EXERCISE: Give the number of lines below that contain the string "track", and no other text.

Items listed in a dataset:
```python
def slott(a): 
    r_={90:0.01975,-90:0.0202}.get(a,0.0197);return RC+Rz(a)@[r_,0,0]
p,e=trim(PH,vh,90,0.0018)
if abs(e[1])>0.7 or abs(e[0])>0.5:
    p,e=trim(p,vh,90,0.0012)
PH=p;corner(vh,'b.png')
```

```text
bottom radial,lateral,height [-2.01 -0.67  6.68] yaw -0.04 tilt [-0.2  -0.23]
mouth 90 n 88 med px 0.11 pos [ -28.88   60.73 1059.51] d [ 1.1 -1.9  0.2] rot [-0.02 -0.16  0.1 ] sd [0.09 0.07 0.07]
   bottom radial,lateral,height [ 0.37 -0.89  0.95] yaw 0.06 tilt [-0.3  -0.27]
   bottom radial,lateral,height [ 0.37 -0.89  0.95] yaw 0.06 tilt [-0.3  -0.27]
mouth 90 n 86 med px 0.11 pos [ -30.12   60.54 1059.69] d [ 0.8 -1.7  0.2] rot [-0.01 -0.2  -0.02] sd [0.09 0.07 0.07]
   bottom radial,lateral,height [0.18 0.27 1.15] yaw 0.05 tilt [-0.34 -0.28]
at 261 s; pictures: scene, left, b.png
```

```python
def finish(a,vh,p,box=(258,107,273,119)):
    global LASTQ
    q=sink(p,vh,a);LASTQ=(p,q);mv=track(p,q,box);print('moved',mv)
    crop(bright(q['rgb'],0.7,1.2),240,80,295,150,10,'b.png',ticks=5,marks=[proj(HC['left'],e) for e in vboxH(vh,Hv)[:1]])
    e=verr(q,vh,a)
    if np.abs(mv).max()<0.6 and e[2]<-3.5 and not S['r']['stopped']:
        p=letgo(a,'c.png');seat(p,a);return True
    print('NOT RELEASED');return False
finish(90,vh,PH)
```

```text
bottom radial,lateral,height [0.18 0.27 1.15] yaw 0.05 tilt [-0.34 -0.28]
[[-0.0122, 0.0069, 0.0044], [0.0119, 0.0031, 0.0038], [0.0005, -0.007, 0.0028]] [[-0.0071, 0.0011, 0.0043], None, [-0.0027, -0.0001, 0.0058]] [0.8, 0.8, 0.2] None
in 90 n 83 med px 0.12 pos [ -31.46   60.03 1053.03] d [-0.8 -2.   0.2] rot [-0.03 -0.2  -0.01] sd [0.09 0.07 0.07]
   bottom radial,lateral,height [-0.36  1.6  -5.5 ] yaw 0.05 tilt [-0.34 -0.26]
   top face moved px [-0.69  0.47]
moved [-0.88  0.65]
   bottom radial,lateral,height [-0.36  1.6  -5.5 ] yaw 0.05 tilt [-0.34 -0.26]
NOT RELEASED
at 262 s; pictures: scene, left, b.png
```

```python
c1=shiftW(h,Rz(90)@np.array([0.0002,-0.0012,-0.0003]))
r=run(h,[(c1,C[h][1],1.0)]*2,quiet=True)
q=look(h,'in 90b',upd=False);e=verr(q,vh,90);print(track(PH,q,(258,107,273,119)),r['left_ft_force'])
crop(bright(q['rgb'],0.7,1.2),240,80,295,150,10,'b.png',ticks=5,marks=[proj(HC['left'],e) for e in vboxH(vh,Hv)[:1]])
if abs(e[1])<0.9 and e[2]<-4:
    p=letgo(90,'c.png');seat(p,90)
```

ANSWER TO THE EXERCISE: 2